Irish to the Core Blog 2 – Deadly U-Boats in WWI

by | Jun 30, 2021 | Irish to the Core

During the leadup to WWI, the British Royal Navy expanded its fleet of naval ships to keep ahead of the Germans. Britain had always ruled its Empire by control of the seas. The main way to defeat the Germans if war came was to choke off the flow of goods and equipment to them and any other country that supported them.

The revolutionary new British ships based on the Dreadnought gave Britain a battleship that far outclassed any other in Europe. At the start of the war, Britain had 29 dreadnought class ships of 2.2 million tonnes with 209,000 naval personnel compared to Germany with 17 dreadnought class ships of 1 million tonnes and 79,000 naval personnel.

To limit the flow of materials into the Allied countries from America who would likely remain neutral, Germany developed the deadly Underseeboot (U-boat), over 200 feet long, carrying 10-20 torpedoes, and 30-60 sailors.  It could stay underwater for 2 hours, using a periscope to find enemy vessels.

Early in WWI the U-boats had free reign of the seas. They concentrated their attacks in dense shipping lanes such as the southern Ireland corridor. Under Kaiser Wilhelm II’s orders, they gave no warning to naval and neutral merchant ships alike. During the early 1915 Gallipoli campaign in the Eastern Mediterranean, U-boats sank 2 Dreadnaught battleships.

After sinking the Lusitania in May 1915 and then the Ferry Sussex with significant American deaths, the United States forced Germany to temporarily cease unrestricted submarine warfare and agree to return to centuries old ‘prize rules’ giving ships warning of attack. This curtailed the sinking of Allied shipping, so Germany attempted to break the British naval blockade in the North Sea with the major sea Battle of Jutland May 31-June 1, 1916, involving 250 surface ships. Afterwards, Britain still had a choke hold on the North Sea corridor.

Germany then reinvigorated submarine activities, sinking 1.4 million tons  between October 1916 and January 1917. They resumed unrestricted submarine warfare on February 1, 1917, with the risk that America would enter the war because stemming the transport of supplies to their enemies had become crucial to the success of their war effort.

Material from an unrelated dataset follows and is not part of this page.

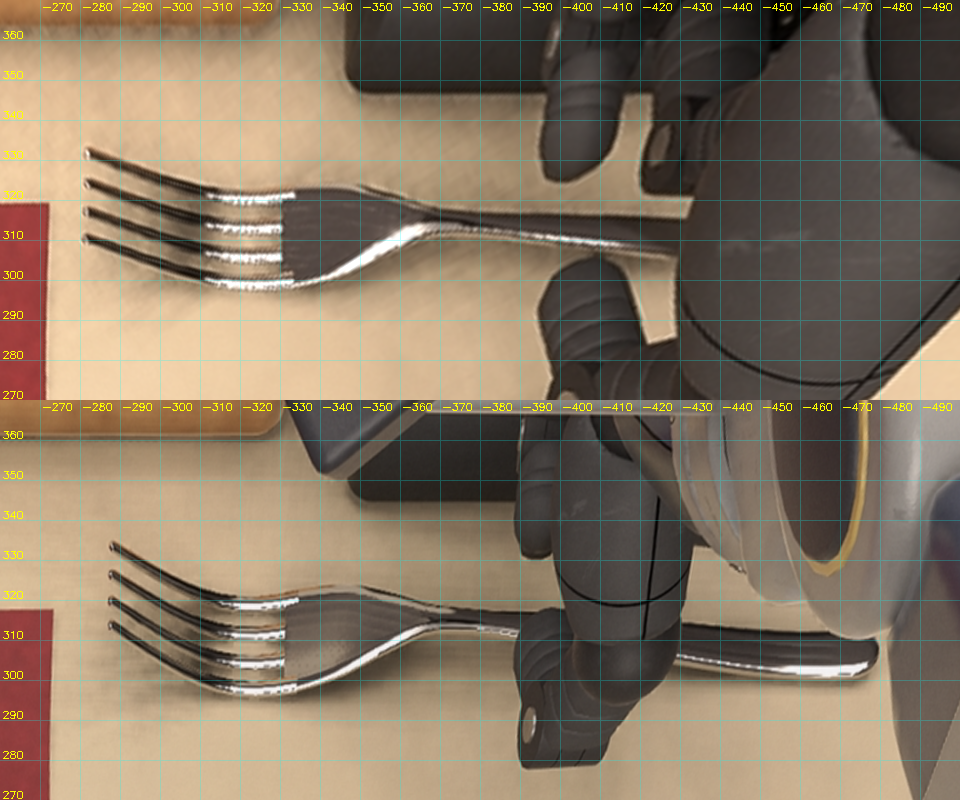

Early in the war, the submariners were considered the elite of the German military services. Their losses were light. However, necessity was the mother of invention. By 1918 the Allies developed an early form of active sonar (ASDIC), high-frequency direction finding (Huff-Duff), crude depth charges and were protecting merchant ships in convoys with naval escort. The U-boats went from the safest service to the deadliest. Although they suffered extremely high casualties, losing 178 of their 373 U-boats and about 5,000 submariners (75 % casualty rate) in these underwater coffins, they had the greatest military effect on the outcome of WWI, sinking almost 13 million tons of allied shipping (5000 ships), and disrupting the allied war effort .

Here was just one example of how evolving technology turned the tide in the awful stalemate War-to-end-all-Wars that killed 17 million people.